The mold material 13a is arranged. This is an example
And between the parts 23 and 13a even in deep drawing
It plays the role of removing wrinkles.

Although the above embodiment is a deep drawing type,
It may be used for other processing such as bending and overhanging. Since the dimensions of the die and punch are the same as the inner and outer diameters of the product, it can be used as a model for milling a die. In the above-described embodiment, the synthetic resin is used as the material of the die and the punch. However, other materials such as synthetic wood may be used as long as the mechanical strength is good. The dies and pons and these holders may be made of different materials as shown in FIG. 7 and assembled later.

[0024]

As described above, the present invention can be used both as a model and as a press die for small-scale production. Therefore, for small-scale production of sheet metal products,
Improvements in processing accuracy and cost reduction have become possible. Also,
In addition, it is possible to process hard sheet metal such as titanium. Also, if the press material is processed by leaving the mold material at the edges and corners, the mold material is more resistant to abrasion than other parts, so the edges and corners that are most likely to wear as the press mold are less likely to wear. .
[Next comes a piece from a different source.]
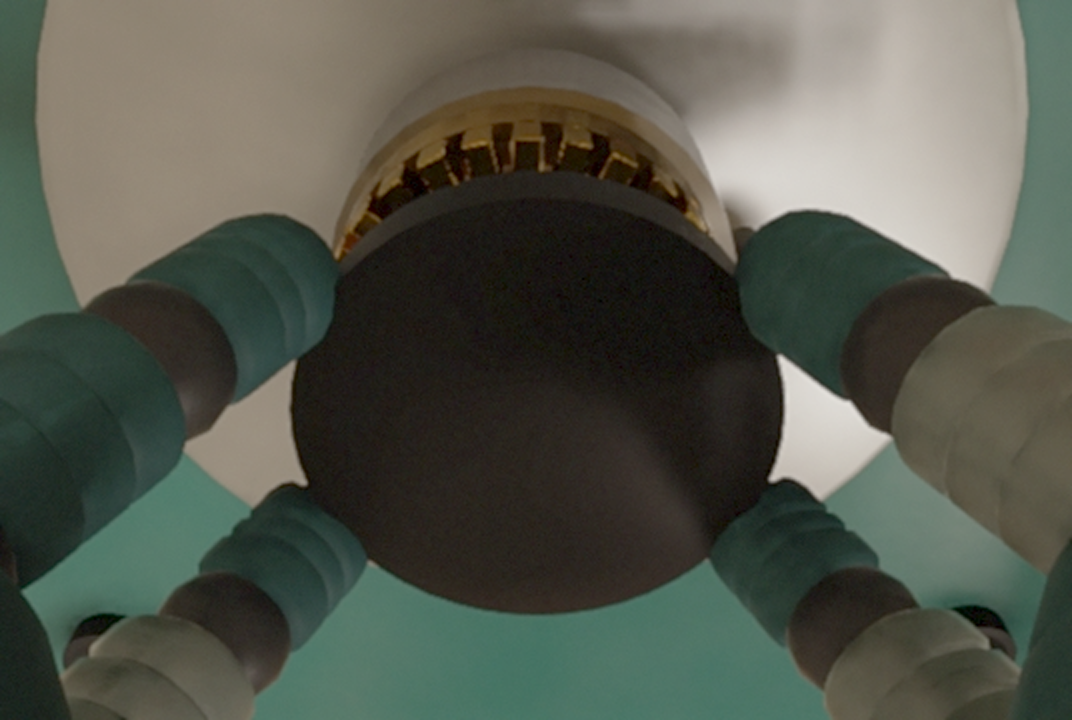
[Brief description of the drawings]

FIG. 1 is an external view showing an example of a workpiece.

FIG. 2 is a view showing a case where grooves are formed by milling for die processing.

FIG. 3 is a view showing a state in which a liquid mold material is injected into a groove.
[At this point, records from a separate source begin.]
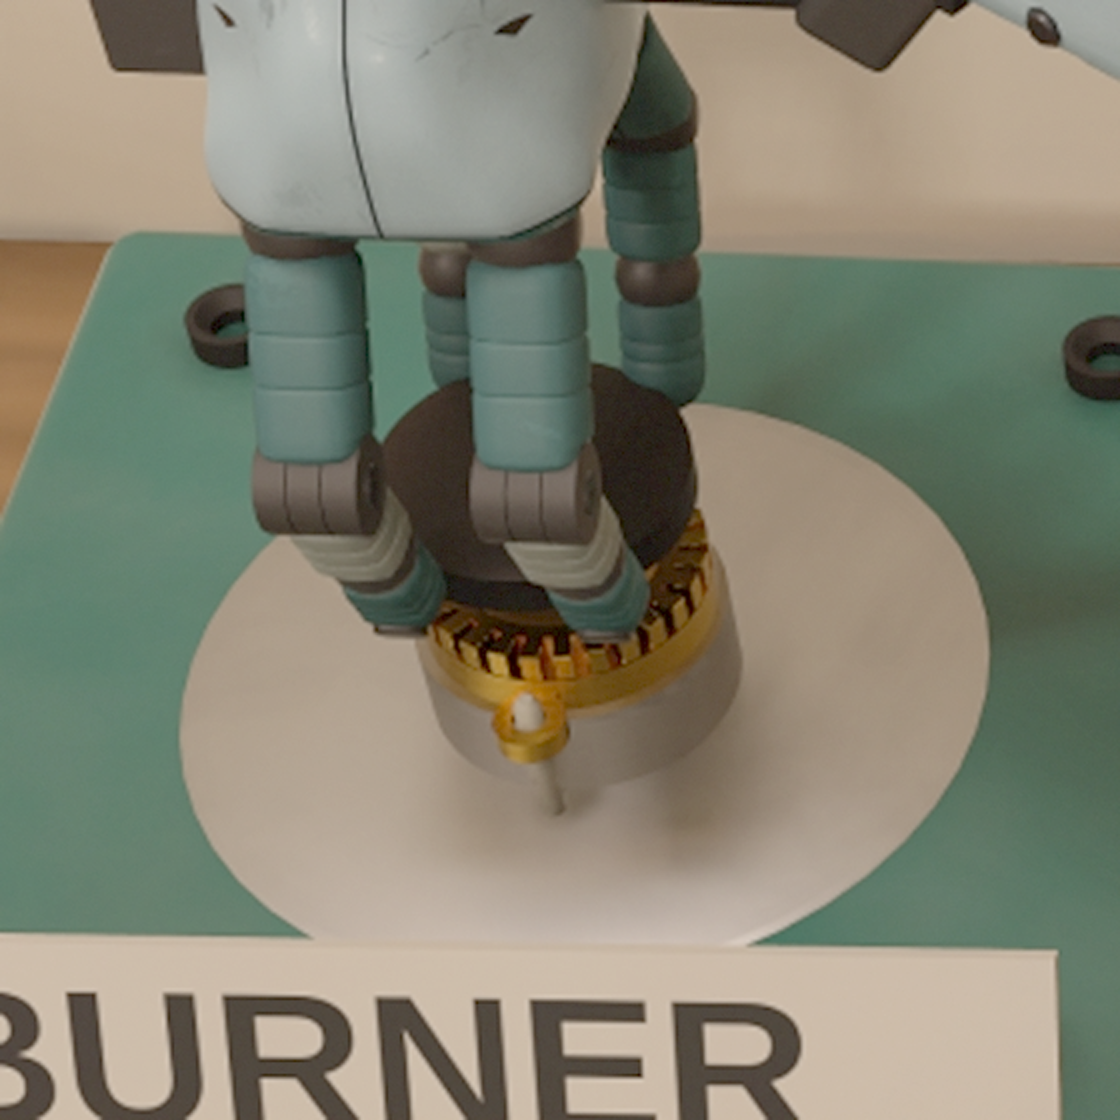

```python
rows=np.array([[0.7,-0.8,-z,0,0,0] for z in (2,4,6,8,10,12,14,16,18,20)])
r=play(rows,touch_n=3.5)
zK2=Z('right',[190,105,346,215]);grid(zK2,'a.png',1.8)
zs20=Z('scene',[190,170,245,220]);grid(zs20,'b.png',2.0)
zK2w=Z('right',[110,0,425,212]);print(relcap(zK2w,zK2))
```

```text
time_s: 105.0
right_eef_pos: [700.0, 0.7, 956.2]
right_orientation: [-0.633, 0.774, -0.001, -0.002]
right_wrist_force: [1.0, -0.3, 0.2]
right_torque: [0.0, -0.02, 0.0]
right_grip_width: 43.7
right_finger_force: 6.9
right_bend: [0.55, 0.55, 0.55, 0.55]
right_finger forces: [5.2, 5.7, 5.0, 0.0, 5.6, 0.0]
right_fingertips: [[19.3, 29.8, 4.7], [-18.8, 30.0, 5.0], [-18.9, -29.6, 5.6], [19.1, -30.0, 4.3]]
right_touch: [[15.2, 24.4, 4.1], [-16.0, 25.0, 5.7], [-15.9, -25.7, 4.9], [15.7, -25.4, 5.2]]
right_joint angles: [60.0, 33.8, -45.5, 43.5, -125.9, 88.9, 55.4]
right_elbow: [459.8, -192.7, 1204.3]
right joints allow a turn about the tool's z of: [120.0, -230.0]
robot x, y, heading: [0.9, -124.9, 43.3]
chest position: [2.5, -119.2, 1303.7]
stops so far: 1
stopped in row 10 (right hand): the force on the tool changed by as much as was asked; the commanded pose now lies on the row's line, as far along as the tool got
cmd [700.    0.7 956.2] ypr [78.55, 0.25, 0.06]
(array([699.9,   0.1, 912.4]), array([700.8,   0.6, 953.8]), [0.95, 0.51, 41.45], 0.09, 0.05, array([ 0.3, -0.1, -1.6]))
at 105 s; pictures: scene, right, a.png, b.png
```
FIG. 4 is a diagram showing a situation in which a die is being machined by an end mill.

FIG. 5 is a diagram showing an appearance of a completed die. .

FIG. 6 is an external view showing a die and a punch.

FIG. 7 is a sectional view of a deep drawing die and a punch according to another embodiment.

[Explanation of symbols]

1 ... pipe with flange, 2 ... straight line, 3 ... flange part,
4 ... Bent part, 5 ... Seam

Claims (3)

(57) [Claims] 1. A method according to claim 1, A machining step of machining the mold to form grooves, which are edges and corners of the workpiece to be molded; b. The groove has a greater mechanical strength than the material of the mold.
Pouring a liquid mold material of a component consisting of an adhesive and a metal powder for c. And forming a necessary contour shape after the mold material is solidified , and leaving the mold material at the edges and corners . 2. A press-type combined model according to claim 1 .
A molding method , wherein the material of the mold is mainly composed of a synthetic resin, the mold material, the adhesive is an epoxy resin,
Metal powder consists of aluminum powder, and ceramic powder
A method for producing a press-type combined model, characterized by adding powder . 3. A press-type combined model according to claim 1 .
A mold material used in a manufacturing method, wherein the mold material is an epoxy resin, the metal powder is an aluminum powder, and a ceramic powder is further added. Mold material.